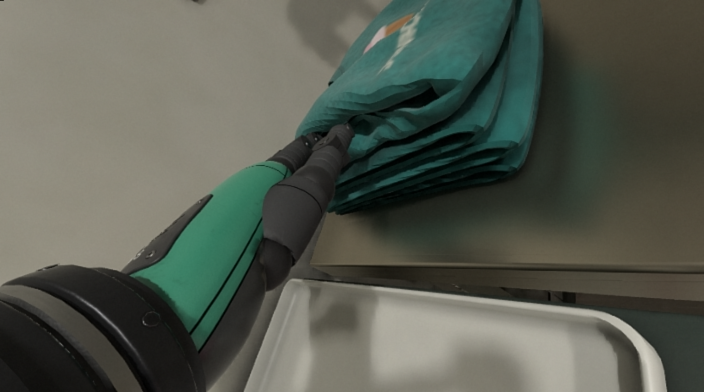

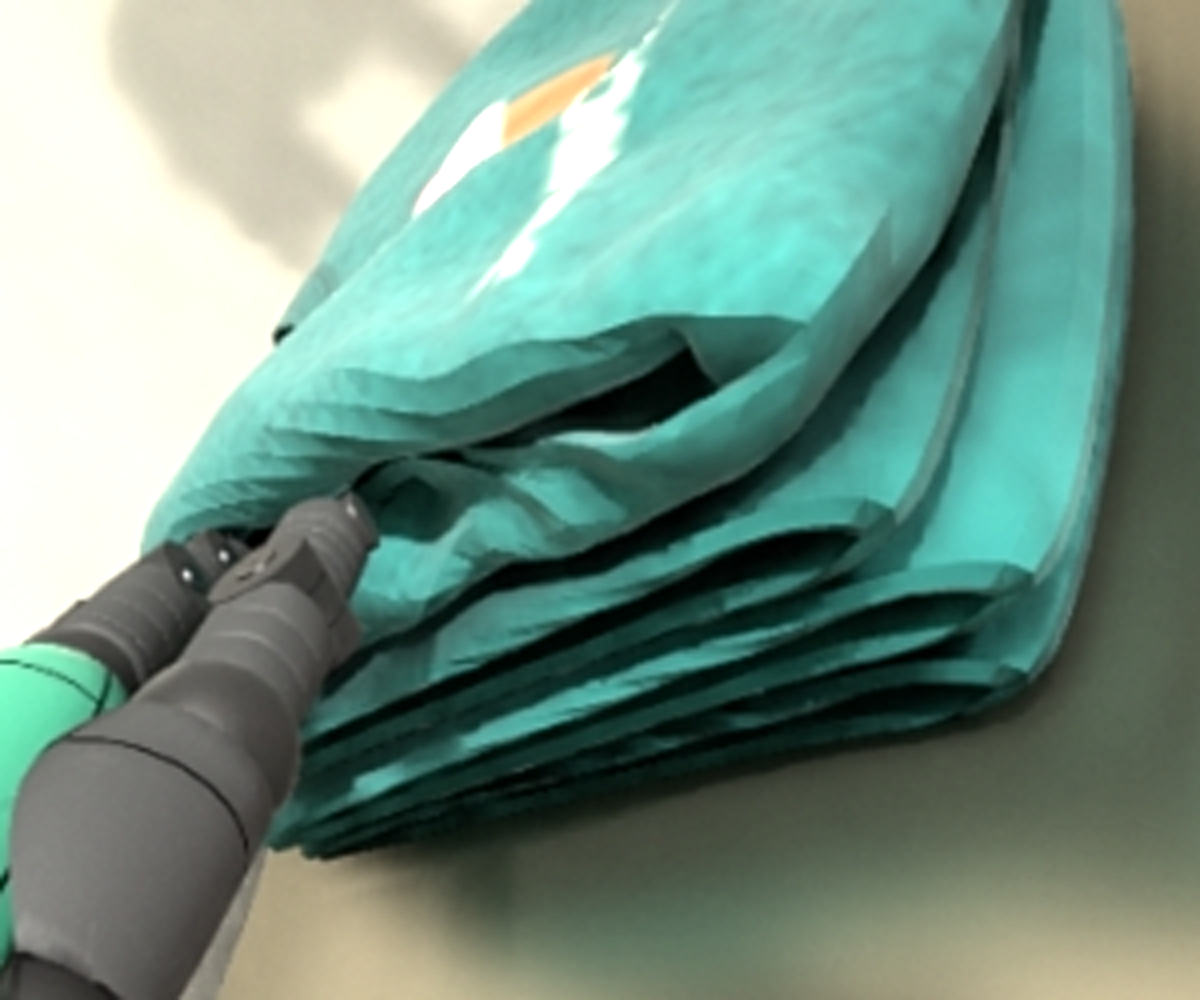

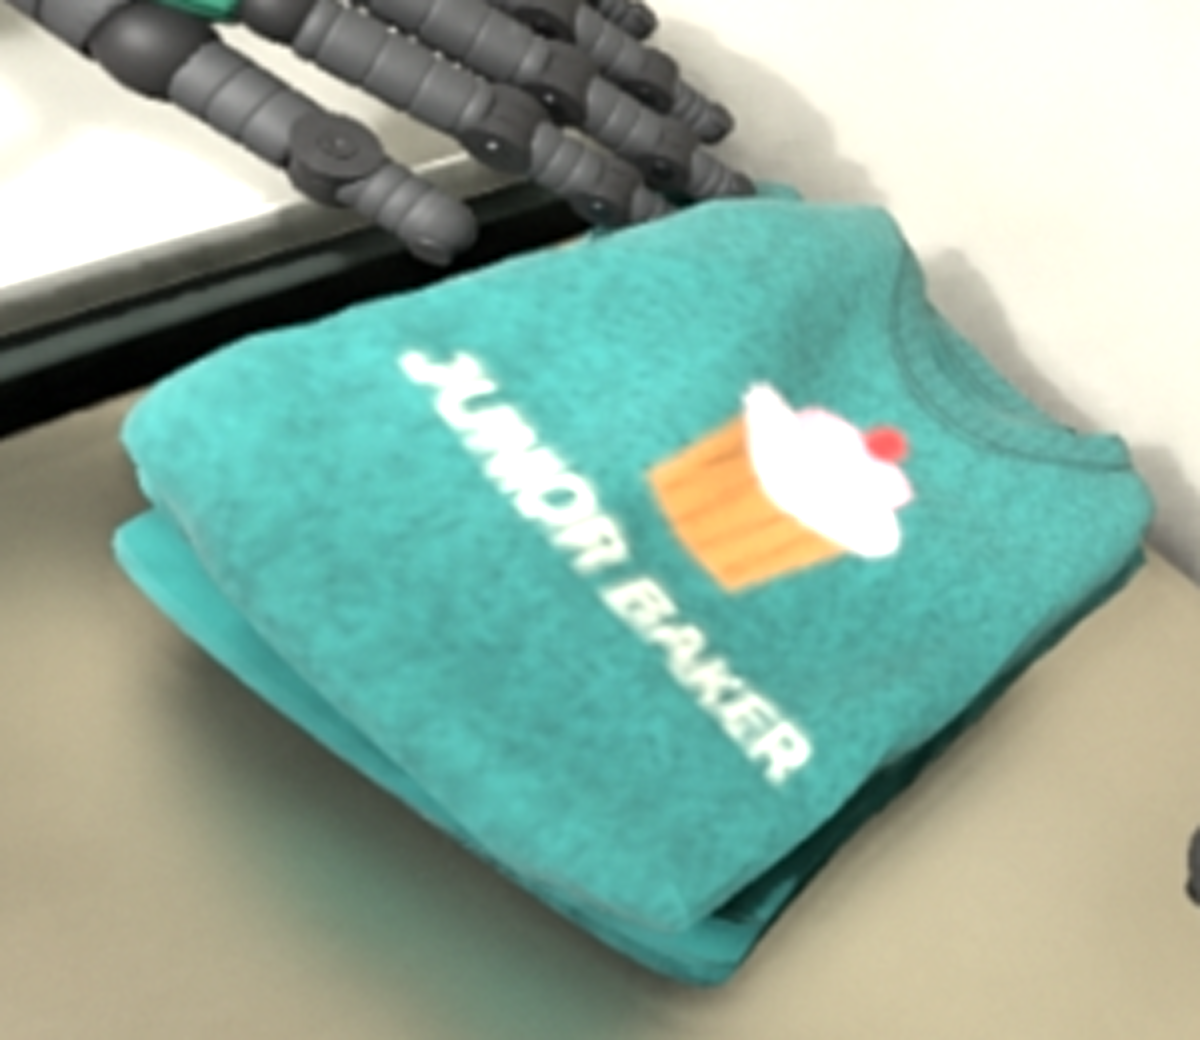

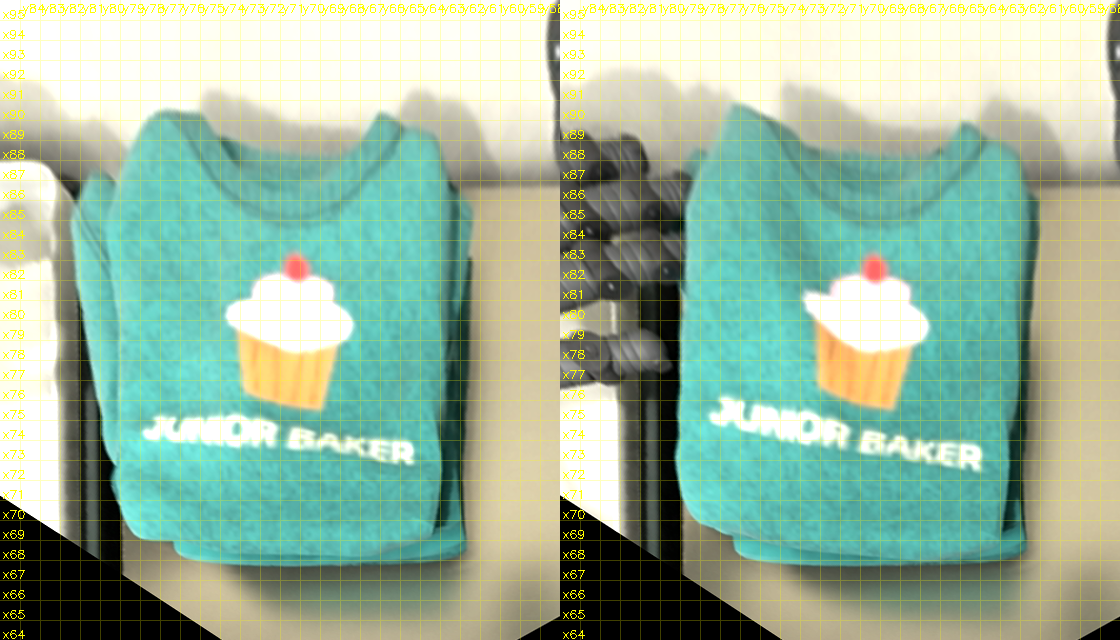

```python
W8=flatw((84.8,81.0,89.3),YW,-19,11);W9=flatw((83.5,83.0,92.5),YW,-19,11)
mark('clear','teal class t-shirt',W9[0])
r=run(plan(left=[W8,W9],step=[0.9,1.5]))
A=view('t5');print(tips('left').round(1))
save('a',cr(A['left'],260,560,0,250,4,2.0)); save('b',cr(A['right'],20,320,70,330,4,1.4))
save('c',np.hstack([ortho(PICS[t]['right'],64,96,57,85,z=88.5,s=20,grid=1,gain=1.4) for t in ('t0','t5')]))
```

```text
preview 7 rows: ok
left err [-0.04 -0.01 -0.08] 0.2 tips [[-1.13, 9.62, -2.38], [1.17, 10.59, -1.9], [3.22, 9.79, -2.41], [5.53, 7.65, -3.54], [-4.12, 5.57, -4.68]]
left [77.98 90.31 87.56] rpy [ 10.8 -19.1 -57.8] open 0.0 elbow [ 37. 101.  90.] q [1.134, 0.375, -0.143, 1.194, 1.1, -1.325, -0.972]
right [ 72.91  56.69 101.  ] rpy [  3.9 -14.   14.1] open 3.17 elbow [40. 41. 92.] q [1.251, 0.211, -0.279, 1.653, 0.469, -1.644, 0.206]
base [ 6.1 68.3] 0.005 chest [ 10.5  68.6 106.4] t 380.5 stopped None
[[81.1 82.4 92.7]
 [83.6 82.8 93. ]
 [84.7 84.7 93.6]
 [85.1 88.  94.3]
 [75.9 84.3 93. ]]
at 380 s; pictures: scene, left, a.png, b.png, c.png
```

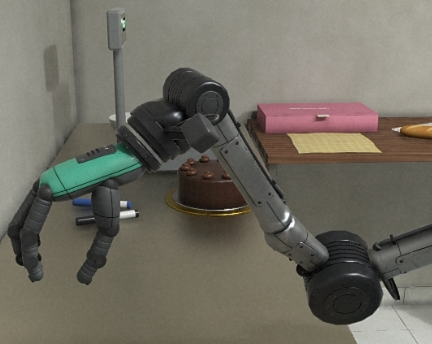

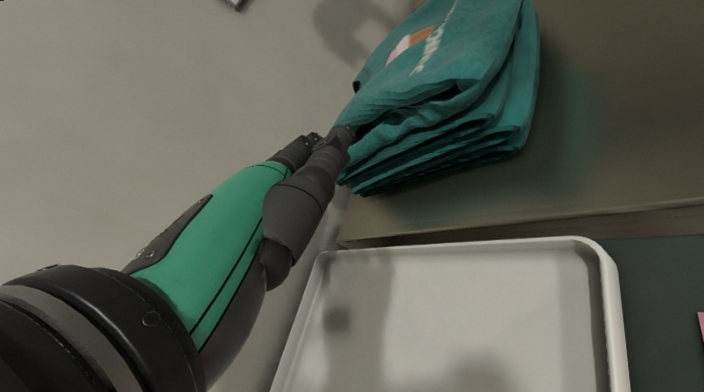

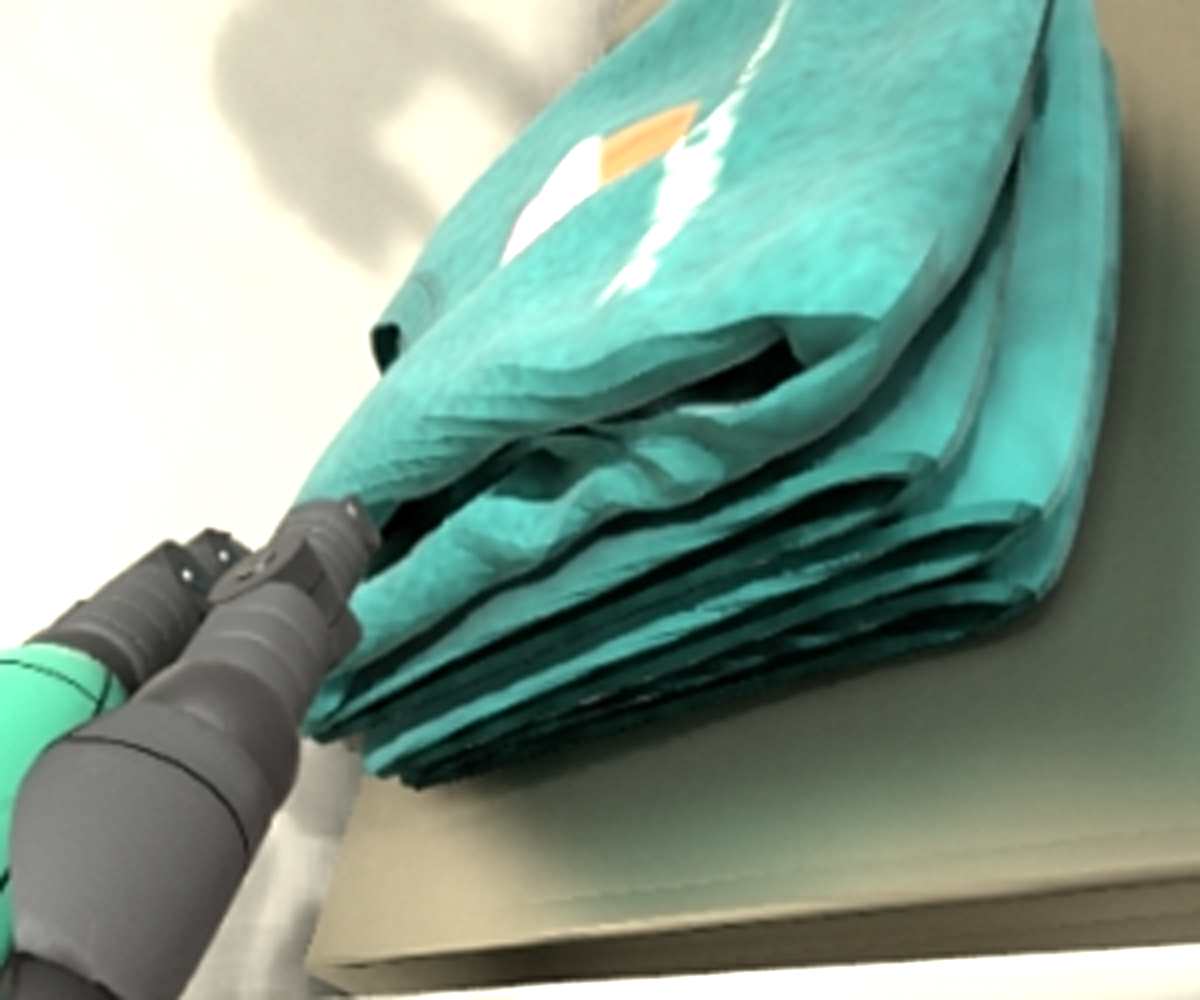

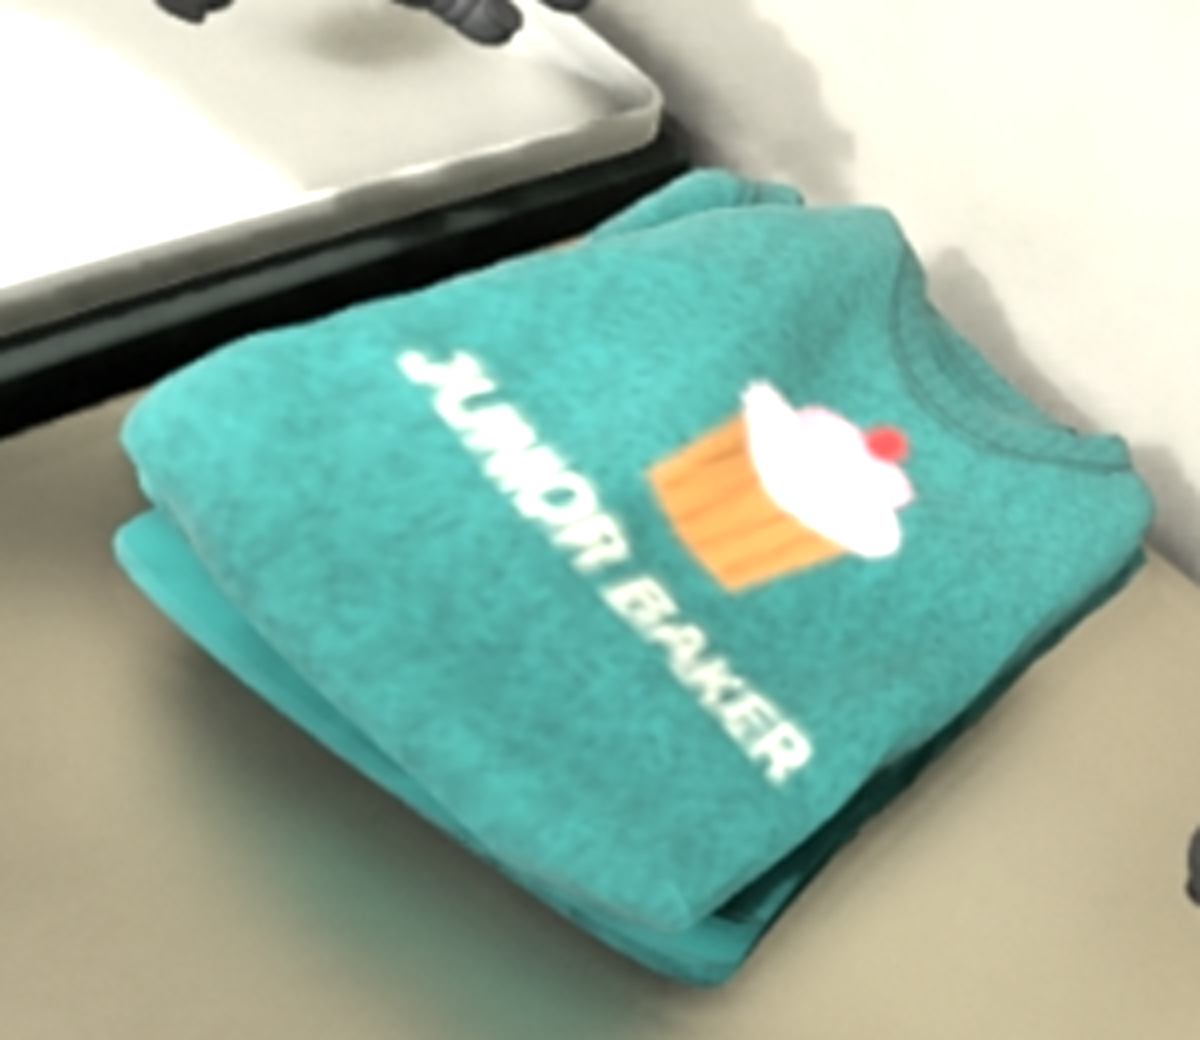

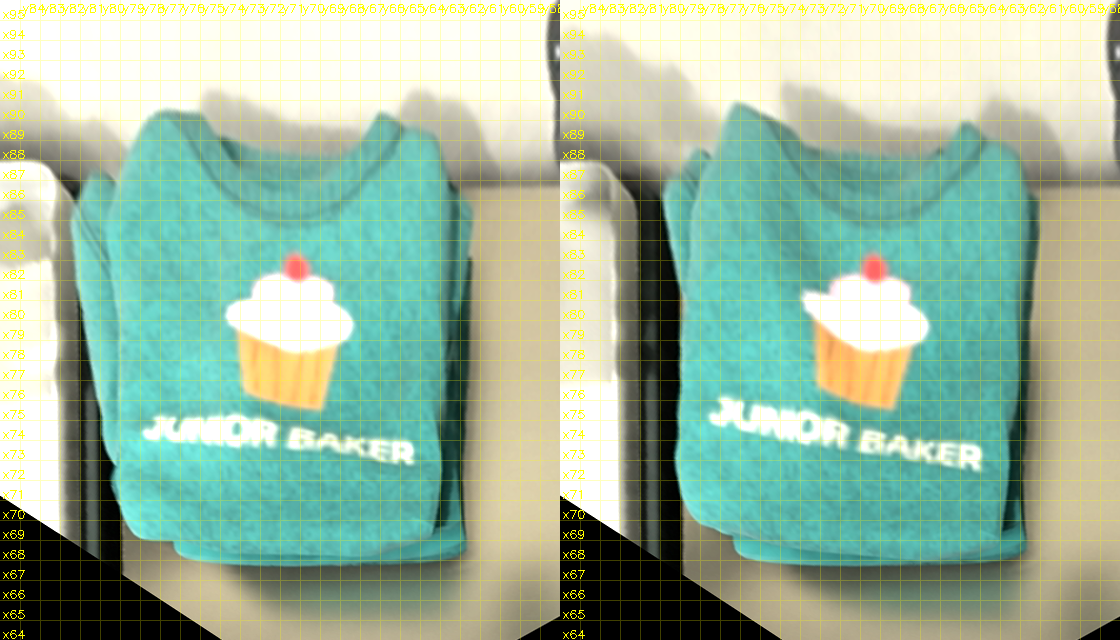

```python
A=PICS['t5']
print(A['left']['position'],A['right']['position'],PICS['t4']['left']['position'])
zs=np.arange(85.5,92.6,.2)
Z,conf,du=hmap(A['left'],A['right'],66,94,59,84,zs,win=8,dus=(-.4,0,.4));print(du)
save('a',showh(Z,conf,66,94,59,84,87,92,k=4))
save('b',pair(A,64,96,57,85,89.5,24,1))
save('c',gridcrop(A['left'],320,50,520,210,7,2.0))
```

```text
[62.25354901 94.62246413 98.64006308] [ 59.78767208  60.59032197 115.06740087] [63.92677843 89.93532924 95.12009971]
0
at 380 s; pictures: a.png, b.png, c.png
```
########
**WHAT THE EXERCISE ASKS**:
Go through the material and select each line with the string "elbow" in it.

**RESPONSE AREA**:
left [77.98 90.31 87.56] rpy [ 10.8 -19.1 -57.8] open 0.0 elbow [ 37. 101.  90.] q [1.134, 0.375, -0.143, 1.194, 1.1, -1.325, -0.972]
right [ 72.91  56.69 101.  ] rpy [  3.9 -14.   14.1] open 3.17 elbow [40. 41. 92.] q [1.251, 0.211, -0.279, 1.653, 0.469, -1.644, 0.206]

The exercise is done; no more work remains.